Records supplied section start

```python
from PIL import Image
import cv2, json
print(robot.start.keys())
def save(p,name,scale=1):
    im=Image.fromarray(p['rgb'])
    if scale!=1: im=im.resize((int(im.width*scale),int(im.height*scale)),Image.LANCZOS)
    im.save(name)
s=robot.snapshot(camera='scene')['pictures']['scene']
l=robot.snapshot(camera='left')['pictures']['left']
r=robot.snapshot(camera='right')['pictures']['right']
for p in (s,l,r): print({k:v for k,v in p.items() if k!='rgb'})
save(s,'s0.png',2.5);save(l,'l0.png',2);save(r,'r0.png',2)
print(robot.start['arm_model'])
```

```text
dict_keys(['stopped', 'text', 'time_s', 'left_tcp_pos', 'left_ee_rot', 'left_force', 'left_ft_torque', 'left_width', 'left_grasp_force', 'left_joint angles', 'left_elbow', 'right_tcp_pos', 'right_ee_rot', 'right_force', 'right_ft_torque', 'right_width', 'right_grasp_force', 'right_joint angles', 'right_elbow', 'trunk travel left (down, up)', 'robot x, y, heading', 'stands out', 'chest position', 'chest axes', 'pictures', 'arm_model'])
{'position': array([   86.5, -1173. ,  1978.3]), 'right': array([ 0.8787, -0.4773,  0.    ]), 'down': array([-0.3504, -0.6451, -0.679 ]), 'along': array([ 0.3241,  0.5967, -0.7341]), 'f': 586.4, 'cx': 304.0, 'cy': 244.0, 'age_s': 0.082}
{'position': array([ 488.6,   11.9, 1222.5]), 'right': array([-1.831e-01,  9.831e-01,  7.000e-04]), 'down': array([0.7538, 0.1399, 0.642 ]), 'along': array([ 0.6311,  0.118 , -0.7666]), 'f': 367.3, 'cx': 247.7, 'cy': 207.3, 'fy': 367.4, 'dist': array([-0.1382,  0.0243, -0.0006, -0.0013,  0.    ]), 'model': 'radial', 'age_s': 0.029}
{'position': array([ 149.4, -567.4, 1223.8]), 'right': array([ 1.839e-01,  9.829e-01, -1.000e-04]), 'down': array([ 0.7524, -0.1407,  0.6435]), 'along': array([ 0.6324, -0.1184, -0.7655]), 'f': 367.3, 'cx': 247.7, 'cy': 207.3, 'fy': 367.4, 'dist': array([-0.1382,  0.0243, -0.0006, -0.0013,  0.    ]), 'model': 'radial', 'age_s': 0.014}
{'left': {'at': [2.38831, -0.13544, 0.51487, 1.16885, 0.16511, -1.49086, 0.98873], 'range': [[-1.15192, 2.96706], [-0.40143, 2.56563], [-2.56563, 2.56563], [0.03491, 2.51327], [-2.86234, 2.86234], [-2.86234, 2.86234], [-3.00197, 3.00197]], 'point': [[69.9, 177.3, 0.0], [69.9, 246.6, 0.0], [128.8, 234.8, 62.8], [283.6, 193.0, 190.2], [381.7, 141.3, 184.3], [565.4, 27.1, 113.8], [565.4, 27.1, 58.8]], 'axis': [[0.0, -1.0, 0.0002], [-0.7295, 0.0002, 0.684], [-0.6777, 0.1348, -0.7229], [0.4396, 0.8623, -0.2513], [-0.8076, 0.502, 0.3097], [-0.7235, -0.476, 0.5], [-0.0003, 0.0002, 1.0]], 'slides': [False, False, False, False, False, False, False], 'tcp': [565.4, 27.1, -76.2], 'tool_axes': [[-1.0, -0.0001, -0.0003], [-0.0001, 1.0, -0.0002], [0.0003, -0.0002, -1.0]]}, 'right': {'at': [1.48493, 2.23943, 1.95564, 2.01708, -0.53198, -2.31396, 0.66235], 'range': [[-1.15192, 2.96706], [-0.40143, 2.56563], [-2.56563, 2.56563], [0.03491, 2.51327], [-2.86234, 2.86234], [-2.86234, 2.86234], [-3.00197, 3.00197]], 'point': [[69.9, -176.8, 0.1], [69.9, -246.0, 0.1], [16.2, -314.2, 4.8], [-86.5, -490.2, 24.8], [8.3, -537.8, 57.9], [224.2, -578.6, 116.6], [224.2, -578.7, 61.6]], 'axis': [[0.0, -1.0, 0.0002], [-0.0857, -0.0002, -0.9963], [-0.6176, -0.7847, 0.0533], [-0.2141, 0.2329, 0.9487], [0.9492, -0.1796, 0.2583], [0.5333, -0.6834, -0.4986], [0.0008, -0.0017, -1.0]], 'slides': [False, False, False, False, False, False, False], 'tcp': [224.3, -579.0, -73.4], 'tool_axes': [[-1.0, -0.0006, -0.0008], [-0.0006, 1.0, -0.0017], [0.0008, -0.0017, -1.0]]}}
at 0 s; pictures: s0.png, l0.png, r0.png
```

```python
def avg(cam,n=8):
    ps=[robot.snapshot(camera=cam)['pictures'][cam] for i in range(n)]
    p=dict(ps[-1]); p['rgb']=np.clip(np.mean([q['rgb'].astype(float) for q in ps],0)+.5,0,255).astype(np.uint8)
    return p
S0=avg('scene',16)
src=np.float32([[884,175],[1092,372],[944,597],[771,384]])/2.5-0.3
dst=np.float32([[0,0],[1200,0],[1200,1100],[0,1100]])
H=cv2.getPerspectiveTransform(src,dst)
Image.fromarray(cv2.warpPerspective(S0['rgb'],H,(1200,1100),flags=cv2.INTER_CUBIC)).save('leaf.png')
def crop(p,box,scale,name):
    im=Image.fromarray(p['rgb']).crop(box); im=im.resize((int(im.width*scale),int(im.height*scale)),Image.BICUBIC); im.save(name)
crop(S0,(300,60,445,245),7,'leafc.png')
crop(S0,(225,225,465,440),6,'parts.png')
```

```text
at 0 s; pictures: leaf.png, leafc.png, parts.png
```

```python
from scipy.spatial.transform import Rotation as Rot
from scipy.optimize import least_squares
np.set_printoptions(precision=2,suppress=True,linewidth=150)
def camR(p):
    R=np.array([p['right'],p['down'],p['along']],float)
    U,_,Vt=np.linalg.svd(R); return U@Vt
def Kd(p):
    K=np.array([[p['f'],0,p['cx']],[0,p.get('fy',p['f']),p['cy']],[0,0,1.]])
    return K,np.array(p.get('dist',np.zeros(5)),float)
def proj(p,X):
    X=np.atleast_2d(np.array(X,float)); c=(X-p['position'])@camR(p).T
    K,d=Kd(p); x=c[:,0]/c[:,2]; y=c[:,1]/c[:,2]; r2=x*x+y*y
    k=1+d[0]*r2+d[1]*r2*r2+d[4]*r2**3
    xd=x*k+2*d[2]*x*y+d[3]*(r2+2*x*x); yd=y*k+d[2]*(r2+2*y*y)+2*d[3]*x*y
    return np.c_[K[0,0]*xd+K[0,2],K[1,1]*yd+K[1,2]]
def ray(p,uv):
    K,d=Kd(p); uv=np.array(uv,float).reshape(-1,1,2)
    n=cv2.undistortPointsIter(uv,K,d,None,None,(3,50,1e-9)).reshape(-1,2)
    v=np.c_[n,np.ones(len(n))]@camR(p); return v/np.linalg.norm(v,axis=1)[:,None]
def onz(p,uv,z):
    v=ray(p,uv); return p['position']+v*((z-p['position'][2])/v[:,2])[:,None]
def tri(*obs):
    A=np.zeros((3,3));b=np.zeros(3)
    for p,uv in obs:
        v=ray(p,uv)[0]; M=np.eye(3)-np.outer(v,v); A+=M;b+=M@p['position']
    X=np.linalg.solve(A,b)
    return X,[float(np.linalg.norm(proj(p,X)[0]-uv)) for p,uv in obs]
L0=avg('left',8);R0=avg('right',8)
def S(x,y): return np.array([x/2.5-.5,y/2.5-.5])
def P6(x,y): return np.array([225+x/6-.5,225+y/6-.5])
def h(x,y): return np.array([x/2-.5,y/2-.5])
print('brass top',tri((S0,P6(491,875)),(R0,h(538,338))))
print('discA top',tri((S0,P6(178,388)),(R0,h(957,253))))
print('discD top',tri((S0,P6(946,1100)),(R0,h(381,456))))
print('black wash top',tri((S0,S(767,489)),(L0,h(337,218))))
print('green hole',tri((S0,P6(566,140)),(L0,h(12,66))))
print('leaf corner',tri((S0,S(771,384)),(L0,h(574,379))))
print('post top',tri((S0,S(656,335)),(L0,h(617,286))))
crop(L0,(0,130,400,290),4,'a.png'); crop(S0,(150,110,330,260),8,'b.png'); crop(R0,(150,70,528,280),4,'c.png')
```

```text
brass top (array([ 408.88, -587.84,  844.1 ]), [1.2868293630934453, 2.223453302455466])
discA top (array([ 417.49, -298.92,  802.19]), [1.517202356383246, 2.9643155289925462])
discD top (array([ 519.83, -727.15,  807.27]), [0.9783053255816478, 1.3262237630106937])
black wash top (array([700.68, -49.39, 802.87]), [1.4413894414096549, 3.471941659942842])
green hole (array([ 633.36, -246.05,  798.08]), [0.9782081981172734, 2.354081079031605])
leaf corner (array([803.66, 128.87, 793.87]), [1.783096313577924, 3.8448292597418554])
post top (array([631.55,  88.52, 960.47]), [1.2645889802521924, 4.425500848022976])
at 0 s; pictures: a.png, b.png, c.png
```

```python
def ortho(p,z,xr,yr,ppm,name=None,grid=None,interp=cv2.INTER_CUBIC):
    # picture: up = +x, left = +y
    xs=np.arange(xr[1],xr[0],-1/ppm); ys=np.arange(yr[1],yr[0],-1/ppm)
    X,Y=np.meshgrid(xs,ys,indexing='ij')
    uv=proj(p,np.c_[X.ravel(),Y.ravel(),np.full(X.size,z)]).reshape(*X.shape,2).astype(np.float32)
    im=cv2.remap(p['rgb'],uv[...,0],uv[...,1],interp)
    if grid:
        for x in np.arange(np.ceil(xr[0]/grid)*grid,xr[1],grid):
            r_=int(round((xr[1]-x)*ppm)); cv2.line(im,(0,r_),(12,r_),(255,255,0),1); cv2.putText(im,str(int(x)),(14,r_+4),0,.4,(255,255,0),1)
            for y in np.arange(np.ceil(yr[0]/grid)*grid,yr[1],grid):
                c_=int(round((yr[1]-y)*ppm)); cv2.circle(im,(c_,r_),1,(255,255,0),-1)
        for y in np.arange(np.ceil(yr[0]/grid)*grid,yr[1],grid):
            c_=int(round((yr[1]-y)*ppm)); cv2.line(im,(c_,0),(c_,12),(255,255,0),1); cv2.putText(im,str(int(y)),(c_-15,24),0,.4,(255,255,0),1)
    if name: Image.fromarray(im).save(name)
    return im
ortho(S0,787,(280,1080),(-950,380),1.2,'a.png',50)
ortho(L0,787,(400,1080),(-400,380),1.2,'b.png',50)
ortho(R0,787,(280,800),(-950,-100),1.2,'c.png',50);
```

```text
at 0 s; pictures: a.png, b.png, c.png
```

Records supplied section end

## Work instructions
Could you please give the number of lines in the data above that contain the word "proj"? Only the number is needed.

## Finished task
3